HIV/AIDS has been a site where causal dueling has had catastrophic health effects; in the 2000s as viral determinism emerged as the dominant paradigm, it clashed with accounts that not only emphasized socioeconomic factors like poverty and malnutrition but rejected the role of the virus, resulting in an AIDS denialism policy which ultimately caused hundreds of thousands of illnesses and deaths in South Africa (Furman 2017). While genetic determinism has not been an overriding moral concern in the HIV/AIDS space, HIV/AIDS has one of the best known examples of genetics playing a highly causal role in infectious disease--the CCR5delta32 mutation, often called the “HIV resistance gene” (Jackson 2015). CCR5 is a co-receptor on the surface of cells, and the delta32 mutation prevents HIV-1 from entering the cell. CCR5delta32 intersects with the ethics and politics of race and ethnicity in biomedicine, because it is more common in Northern Europeans and rare or absent in other populations (Jackson 2015). The idiom of genetic determinism would rightfully question whether the genetics of HIV is given too much focus, policy emphasis, and resources over other strategies for addressing the disease, such as prevention programs targeting transmission behaviors. Because the human genetics of HIV is dwarfed by research on the virus, genetic determinism has not been a major problem in HIV/AIDS. However, the CCR5delta32 mutation is at the center of HIV cure research, and may see more focus, policy emphasis, and funding as stem cell research and gene editing techniques continue to expand.

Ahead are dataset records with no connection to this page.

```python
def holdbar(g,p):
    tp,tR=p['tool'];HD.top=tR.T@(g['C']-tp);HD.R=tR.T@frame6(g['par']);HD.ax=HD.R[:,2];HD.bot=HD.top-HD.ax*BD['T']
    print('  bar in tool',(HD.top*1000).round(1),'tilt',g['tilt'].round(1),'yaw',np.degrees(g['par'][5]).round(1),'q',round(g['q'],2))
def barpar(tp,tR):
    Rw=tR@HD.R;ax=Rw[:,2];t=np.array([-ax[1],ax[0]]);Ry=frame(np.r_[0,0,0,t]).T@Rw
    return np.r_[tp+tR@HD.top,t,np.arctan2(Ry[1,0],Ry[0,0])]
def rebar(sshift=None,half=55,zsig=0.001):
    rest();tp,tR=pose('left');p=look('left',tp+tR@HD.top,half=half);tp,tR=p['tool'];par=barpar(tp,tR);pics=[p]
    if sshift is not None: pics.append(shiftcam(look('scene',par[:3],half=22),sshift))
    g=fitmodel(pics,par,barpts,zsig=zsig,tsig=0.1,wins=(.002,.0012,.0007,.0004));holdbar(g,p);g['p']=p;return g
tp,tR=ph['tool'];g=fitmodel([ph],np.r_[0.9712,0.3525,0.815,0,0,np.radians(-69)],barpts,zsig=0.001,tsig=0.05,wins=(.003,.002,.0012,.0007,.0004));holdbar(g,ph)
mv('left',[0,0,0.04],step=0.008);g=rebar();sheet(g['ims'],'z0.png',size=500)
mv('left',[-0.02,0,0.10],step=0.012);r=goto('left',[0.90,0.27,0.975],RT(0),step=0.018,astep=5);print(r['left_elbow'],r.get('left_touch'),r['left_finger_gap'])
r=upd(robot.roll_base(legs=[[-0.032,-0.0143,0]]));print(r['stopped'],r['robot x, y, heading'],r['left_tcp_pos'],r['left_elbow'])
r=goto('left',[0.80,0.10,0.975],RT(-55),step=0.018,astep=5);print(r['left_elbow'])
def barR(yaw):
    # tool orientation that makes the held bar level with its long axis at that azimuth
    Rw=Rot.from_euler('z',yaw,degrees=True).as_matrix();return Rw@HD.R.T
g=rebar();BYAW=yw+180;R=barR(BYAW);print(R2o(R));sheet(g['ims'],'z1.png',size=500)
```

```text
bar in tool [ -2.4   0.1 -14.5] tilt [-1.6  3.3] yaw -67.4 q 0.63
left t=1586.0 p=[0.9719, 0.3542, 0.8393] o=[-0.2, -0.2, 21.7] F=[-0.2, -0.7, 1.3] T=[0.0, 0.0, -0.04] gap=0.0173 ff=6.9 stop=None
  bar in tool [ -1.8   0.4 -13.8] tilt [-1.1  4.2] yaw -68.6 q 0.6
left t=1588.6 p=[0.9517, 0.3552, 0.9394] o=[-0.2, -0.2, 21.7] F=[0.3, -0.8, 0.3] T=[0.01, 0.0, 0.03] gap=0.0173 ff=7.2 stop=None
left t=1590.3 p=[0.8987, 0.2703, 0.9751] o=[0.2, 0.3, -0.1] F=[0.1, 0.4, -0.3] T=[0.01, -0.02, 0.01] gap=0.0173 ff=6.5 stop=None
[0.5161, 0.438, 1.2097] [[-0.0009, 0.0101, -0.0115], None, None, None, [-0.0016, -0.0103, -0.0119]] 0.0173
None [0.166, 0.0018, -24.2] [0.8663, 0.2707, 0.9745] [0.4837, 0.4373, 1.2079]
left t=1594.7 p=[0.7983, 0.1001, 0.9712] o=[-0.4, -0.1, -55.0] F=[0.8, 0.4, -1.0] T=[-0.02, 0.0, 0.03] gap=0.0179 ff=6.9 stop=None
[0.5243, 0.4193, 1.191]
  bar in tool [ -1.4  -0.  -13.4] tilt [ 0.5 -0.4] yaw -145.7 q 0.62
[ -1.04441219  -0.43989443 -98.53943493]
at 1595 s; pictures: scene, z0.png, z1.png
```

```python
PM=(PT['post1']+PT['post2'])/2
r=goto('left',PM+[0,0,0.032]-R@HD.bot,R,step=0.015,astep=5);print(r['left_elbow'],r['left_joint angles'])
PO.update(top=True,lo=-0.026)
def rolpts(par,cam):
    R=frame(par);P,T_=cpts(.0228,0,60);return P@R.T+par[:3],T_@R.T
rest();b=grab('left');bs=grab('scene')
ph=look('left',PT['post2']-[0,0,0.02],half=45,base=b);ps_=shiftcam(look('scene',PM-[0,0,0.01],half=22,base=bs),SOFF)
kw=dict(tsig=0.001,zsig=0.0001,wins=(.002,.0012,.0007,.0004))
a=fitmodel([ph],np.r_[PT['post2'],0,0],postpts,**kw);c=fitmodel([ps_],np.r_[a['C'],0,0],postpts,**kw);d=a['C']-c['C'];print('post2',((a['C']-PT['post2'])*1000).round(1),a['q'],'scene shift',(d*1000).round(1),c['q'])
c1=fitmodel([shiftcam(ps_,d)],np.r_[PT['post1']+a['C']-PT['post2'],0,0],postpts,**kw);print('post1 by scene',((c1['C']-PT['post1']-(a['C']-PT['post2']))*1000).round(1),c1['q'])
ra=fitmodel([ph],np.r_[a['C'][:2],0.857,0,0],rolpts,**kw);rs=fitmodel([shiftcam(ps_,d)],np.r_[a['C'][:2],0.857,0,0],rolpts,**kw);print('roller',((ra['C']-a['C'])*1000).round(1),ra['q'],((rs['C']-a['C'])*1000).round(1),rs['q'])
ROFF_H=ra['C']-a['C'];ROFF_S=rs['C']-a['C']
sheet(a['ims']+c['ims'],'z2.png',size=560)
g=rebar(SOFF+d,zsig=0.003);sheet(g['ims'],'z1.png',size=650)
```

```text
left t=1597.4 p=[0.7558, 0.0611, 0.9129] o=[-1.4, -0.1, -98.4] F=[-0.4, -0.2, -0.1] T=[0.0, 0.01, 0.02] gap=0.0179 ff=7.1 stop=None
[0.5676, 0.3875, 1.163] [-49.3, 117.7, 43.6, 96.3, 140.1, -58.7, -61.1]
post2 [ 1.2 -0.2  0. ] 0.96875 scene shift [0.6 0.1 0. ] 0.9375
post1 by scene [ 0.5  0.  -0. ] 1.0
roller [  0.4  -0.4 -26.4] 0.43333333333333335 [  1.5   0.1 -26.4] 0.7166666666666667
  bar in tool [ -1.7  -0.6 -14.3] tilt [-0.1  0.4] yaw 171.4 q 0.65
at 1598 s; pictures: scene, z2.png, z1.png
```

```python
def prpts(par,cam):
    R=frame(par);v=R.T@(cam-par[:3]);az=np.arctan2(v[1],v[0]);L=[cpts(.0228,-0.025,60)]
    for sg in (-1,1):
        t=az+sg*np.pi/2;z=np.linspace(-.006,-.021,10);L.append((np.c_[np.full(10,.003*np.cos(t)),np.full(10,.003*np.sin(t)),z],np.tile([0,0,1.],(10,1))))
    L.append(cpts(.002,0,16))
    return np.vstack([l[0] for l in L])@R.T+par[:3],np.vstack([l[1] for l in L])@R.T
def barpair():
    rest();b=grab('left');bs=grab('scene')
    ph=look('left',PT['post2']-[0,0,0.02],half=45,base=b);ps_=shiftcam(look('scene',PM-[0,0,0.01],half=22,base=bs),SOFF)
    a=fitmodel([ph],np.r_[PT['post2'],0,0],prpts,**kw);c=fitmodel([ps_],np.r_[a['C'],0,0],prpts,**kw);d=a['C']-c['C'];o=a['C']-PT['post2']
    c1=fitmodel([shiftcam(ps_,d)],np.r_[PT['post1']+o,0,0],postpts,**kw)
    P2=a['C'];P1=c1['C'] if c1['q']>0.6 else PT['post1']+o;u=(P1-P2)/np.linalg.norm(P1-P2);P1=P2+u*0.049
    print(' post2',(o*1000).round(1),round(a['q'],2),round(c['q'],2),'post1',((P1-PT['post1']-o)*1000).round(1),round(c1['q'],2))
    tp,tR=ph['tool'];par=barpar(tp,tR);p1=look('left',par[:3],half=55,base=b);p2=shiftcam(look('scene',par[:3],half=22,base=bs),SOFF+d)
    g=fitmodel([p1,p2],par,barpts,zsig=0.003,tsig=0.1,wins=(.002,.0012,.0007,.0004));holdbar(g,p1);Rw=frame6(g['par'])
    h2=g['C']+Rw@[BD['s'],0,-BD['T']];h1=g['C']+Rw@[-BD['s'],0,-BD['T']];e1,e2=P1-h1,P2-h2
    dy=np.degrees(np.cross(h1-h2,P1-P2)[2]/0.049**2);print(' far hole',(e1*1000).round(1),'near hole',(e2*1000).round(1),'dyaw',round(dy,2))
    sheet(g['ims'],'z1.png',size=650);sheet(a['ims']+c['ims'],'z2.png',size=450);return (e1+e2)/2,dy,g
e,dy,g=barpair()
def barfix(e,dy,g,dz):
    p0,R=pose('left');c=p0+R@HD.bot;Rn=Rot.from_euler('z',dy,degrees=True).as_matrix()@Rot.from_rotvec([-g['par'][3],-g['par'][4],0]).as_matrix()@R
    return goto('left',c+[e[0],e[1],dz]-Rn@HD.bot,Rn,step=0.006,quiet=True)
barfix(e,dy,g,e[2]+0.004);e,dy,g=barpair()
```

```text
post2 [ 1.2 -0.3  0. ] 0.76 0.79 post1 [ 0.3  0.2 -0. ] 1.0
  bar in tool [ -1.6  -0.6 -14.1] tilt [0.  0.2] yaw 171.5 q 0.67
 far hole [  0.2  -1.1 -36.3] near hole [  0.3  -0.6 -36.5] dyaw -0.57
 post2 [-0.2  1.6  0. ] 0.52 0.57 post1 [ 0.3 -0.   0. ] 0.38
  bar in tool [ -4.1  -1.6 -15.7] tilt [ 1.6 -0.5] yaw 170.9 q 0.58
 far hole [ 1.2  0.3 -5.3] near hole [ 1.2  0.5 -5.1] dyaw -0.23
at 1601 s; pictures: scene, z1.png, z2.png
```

Especially in cases where genetics is not overemphasized, the idiom of genomic contextualism holds advantages over genetic determinism, by drawing our attention to questions to how genomic information is being used in different contexts and whether those contexts have different causal frameworks at play. Applied to the CCR5delta32 case, genomic contextualism would highlight specific ethical issues that arise in policy and practice, such as the challenges of targeted recruiting of homozygous carriers for research and donation of stem cells and the social and behavioral implications of returning genetic results about HIV resistance. In its expanded form, it also sheds light on why genomics has much greater causal salience in biomedical policy contexts that focus on treatments and cures, and less causal salience in public health contexts where prevention-oriented strategies predominate. In each context, causal pragmatism--the prioritization on what professionals in each domain can control (Krieger 2008)--influences the causal salience of genomics in different environments. Recognizing differences in causal frameworks may be sufficient for resolving translative stasis; disputants can agree on what actions should be taken, without trying to resolve underlying (and perhaps incommensurable) philosophical differences in causal frameworks.
Many trends make genomic contextualism a timely intervention in policy debates about ethics of regulating genomic information. With the rise of precision medicine and precision public health; big data and the increasing aggregation of multiple data streams, genetic and non-genetic; and transdisciplinary efforts to untangle the etiology of complex polygenic diseases, it will be especially important to understand the changes in the contexts, forms, and uses for genomic information with nuanced and systematic approaches like genomic contextualism.